Outro sintoma comum é a desorientação temporal e espacial, além da dificuldade em se expressar. "Confundir dias da semana, perder a noção de datas importantes ou até se perder em lugares familiares, são fatores de atenção. O paciente também pode encontrar dificuldade para encontrar palavras e até usar expressões inadequadas", acrescentou.
Tratamento e prevenção
Apesar do quadro assustador, um diagnóstico precoce é crucial para o enfrentamento da doença. No Distrito Federal, a Secretaria de Saúde (SES) disponibiliza atendimento médico para pessoas com Alzheimer nas unidades da atenção primária e nos ambulatórios da atenção especializada, como em geriatria, neurologia e psiquiatria, que podem ser encontrados nas policlínicas.

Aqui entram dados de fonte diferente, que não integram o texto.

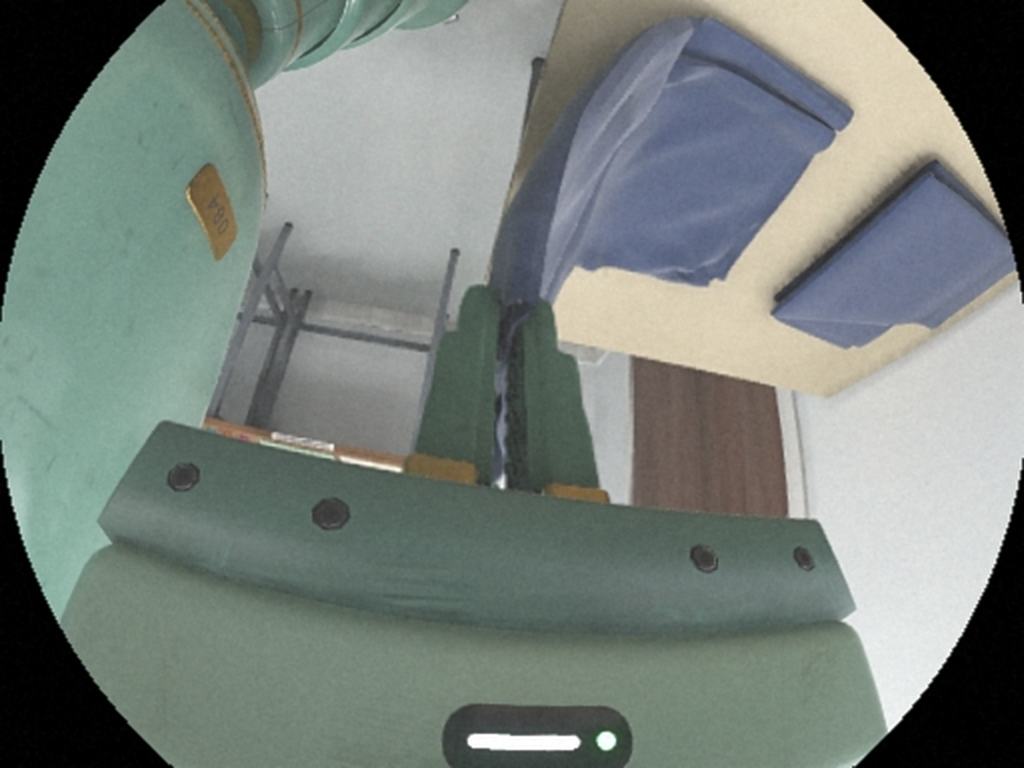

Segundo a pasta, a orientação é que, caso perceba que um familiar esteja apresentando prejuízo cognitivo progressivo, como alteração de memória, atenção, orientação, linguagem, capacidade de organização e planejamento, por exemplo, é necessário procurar a unidade de saúde da atenção primária mais próximo de sua residência para uma avaliação médica. Em caso de suspeita e, se julgar necessário, o médico de família irá encaminhar o paciente para uma avaliação especializada.
O neurologista do hospital Anchieta Lucas Cruz comenta sobre alguns tratamentos que podem retardar a progressão do Alzheimer. " Os medicamentos mais utilizados pertencem à classe dos anticolinesterásicos, que atuam na memória e cognição. Além deles, medidas não farmacológicas como estimulação cognitiva, fisioterapia, acompanhamento psicológico e apoio multiprofissional desempenham um papel fundamental", disse. Para o especialista, o suporte da família é essencial. "O cuidado diário influencia diretamente o bem-estar do paciente e de quem convive com ele", acrescentou.